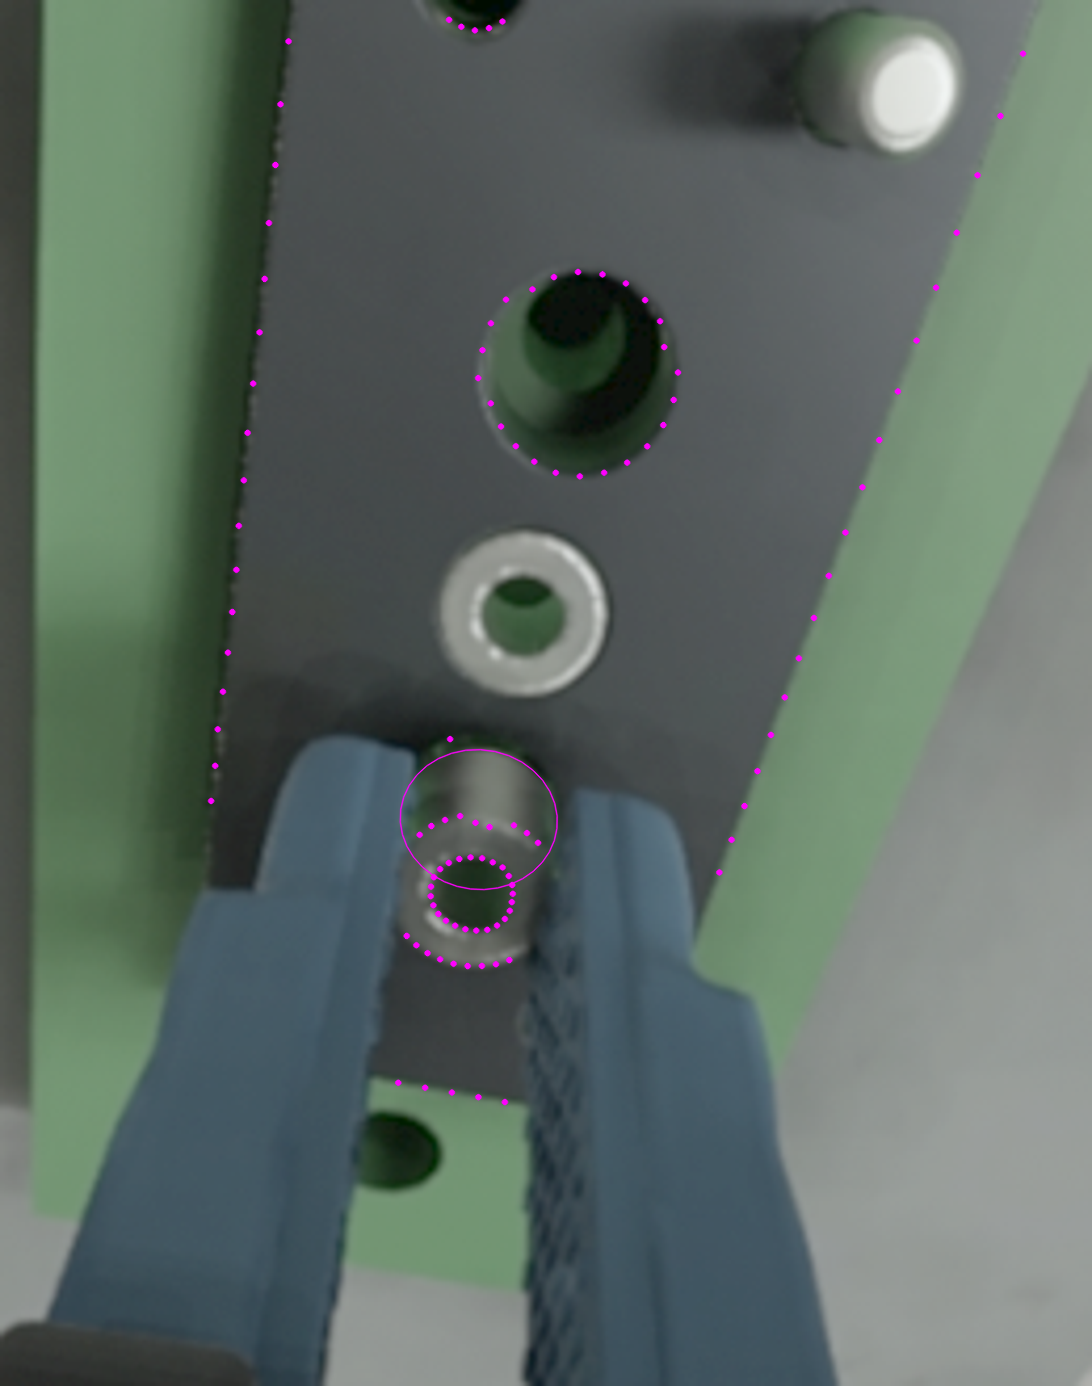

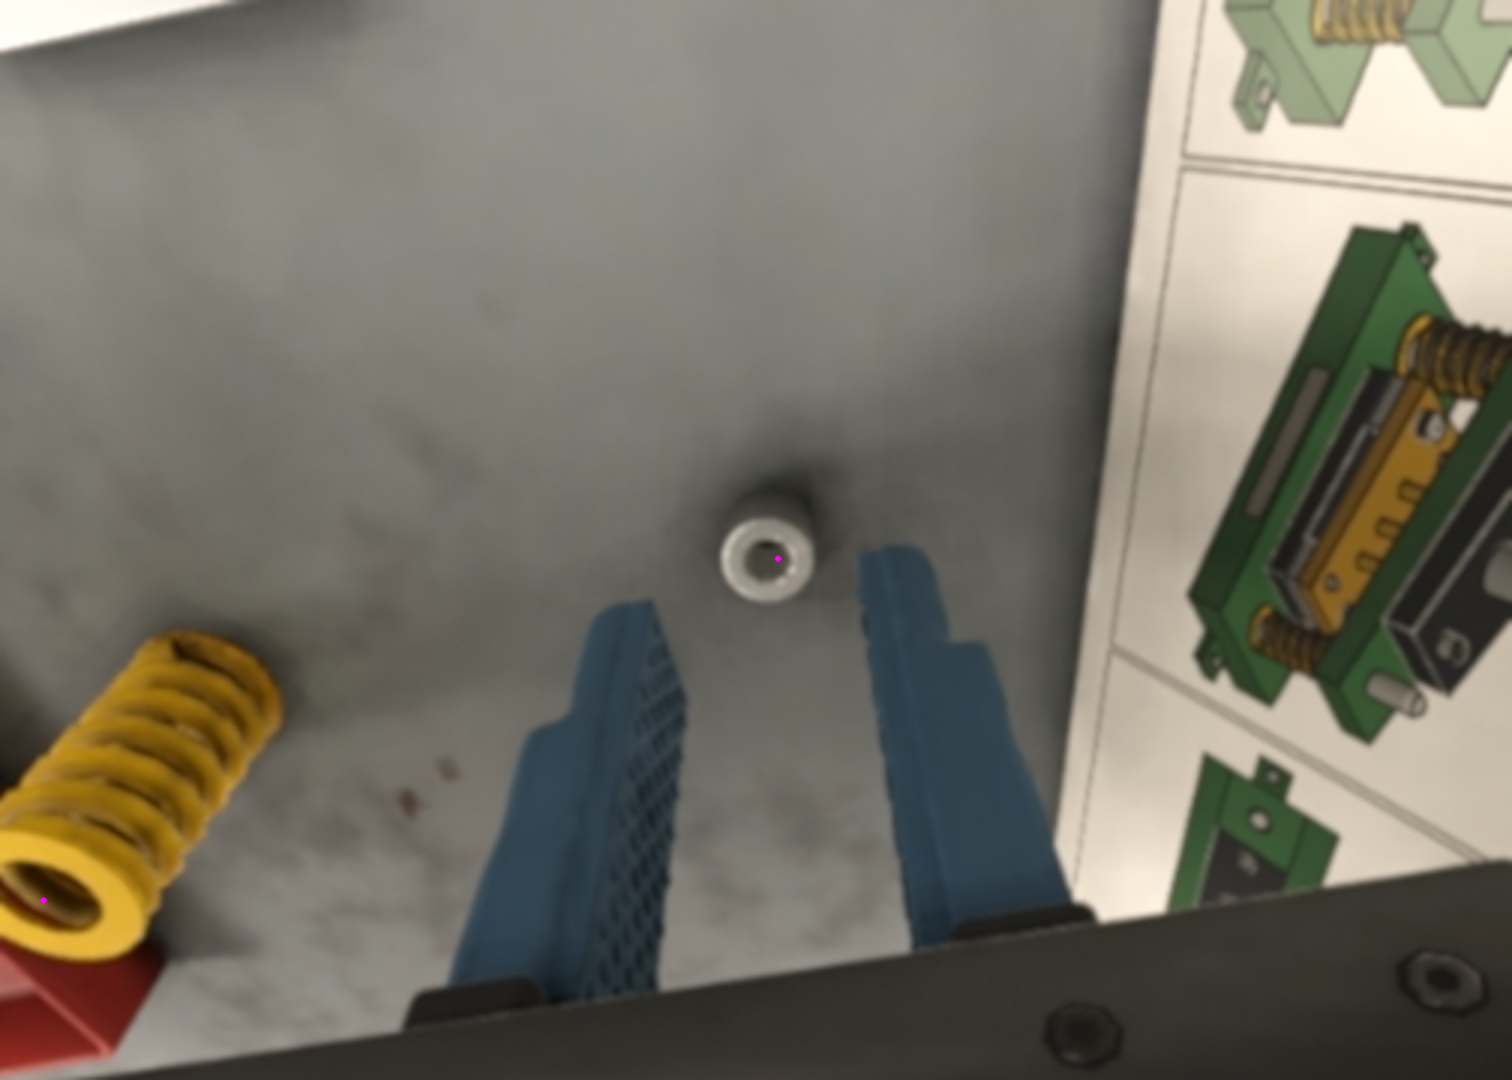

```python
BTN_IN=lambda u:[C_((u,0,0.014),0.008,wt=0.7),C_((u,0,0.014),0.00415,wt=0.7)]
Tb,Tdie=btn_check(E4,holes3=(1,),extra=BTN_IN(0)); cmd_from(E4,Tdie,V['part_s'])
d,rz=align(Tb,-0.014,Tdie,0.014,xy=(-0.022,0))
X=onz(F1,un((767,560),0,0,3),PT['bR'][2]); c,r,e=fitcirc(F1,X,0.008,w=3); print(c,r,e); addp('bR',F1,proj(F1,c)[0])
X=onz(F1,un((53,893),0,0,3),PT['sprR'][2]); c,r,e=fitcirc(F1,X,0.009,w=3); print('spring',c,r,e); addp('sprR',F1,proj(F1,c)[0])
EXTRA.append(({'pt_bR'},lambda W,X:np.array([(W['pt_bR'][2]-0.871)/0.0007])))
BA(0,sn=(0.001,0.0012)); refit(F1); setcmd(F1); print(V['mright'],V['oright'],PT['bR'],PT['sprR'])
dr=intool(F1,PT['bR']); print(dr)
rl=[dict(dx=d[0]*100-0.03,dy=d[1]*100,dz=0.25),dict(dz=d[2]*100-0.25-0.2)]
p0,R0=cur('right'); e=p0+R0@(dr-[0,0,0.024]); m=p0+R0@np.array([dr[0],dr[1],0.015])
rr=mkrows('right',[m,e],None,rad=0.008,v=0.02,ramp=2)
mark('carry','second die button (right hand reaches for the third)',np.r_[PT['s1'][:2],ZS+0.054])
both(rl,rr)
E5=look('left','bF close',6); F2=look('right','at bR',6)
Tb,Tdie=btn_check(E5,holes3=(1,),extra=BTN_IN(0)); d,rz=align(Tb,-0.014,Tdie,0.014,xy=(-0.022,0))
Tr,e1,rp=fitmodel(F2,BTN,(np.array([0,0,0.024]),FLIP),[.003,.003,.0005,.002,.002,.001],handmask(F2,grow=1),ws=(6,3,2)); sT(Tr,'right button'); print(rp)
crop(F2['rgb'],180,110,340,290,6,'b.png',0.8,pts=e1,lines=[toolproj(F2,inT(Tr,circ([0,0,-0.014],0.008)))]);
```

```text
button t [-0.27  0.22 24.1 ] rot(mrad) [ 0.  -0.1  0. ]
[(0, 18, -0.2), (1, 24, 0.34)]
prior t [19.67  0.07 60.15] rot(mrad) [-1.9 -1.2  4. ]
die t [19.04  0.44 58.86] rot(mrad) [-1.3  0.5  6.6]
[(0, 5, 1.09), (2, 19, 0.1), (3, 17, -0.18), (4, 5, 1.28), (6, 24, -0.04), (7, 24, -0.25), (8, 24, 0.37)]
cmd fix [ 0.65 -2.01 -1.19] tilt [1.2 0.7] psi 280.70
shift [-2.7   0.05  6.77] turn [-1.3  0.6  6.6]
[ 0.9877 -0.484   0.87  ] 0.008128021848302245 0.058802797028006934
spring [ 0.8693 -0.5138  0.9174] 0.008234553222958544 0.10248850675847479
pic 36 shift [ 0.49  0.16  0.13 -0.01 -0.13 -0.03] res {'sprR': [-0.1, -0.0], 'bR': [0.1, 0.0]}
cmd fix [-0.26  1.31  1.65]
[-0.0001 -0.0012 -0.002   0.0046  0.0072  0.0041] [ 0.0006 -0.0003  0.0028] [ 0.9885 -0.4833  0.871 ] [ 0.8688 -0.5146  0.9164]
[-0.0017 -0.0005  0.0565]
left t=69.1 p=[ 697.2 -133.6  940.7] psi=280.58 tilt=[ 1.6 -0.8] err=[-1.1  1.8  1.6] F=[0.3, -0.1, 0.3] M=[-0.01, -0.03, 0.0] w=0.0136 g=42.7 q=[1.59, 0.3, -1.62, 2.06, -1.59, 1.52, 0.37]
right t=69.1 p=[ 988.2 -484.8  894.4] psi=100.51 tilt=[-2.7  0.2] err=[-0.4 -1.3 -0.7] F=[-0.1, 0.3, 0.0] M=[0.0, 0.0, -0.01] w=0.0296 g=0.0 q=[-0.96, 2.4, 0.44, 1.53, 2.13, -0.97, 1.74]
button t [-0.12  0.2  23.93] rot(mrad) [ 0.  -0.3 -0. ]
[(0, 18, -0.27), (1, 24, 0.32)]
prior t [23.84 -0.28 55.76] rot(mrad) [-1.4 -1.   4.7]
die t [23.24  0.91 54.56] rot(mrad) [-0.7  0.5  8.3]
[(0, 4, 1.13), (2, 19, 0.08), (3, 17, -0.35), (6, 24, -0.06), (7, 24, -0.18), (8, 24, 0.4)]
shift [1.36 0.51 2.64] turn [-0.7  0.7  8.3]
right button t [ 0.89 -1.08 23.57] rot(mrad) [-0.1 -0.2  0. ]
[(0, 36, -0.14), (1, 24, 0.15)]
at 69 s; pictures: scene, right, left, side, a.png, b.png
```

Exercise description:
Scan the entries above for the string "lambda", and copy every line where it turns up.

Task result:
BTN_IN=lambda u:[C_((u,0,0.014),0.008,wt=0.7),C_((u,0,0.014),0.00415,wt=0.7)]
EXTRA.append(({'pt_bR'},lambda W,X:np.array([(W['pt_bR'][2]-0.871)/0.0007])))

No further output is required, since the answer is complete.